いただきます
フロイドの一口は大きい。ガッと口を開いたと思ったら、素早く尖った歯で獲物に噛みつく。今日のランチメニューであり彼の獲物だった照り焼きチキンとスクランブルエッグのサンドイッチは、その3分の1ほどがその口の中に吸い込まれていった。
口に物を入れた後は、その前の豪快さに比べて随分大人しい。
くちゃくちゃと不快な音を立てるでもなく、しっかり閉じられた唇が少しだけ咀嚼の動きにつられて動くだけ。相変わらず身体をユラユラと揺らしながら、何を考えているのかよく分からない表情で、齧り取った歯形を眺めている。
咀嚼の途中で、長い舌が上唇についたソースを舐めとった。あの舌を見ると、いつも爬虫類のようだと思う。彼は魚類のはずなのだが。いや、今は哺乳類か。
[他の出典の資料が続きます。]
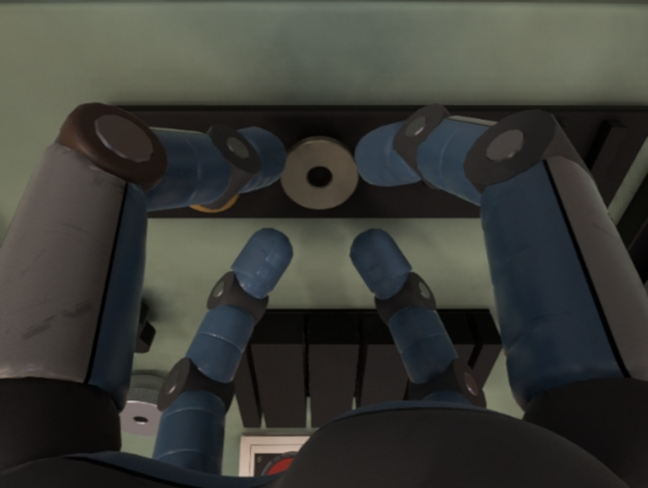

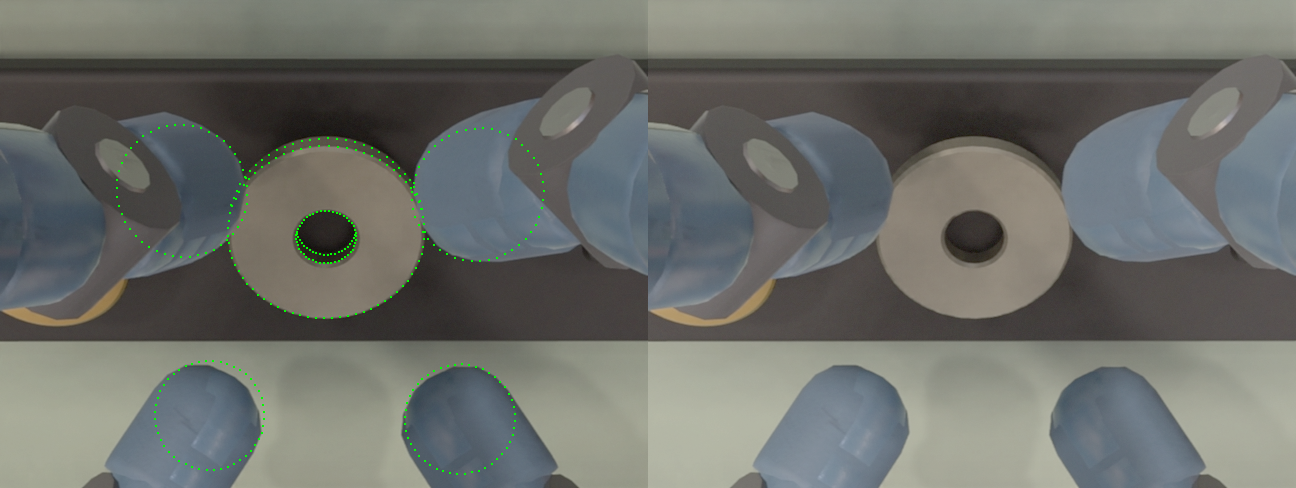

そうしている間に、喉仏がグッと上に動き、3分の1のサンドイッチは彼の腹の中に消えた。
「あのさぁ」
2口目に行く前に、彼がそう言ってこちらを見た。
「さっきから、何見てんの。そんなに食べたいなら、一口食べる?」
「いえ、僕にはサラダがまだ残っていますし」
「じゃあ、なに」
そう言って顔をしかめるフロイドは、怒っているわけではなさそうだが、なぜか気まずげにしている。
「フロイドは一口が大きいな、と」
「えー、いまさらー」
「羨ましいです」
口の端に残ったソースが目について、指でふき取る。途端、フロイドの体が後ずさり、キュッとその口がへの字を描く。
驚いた僕と同じように、彼も特徴的な色違いの目を丸くしていた。
「おやおや」
後ろからジェイドのクスクス笑う声がする。フロイドは貝の中に残った砂を噛みしめたような顔で、僕を挟んで反対側に腰かけている兄弟に目をやり、「ジェイドぉ」と恨めしそうな声を出した。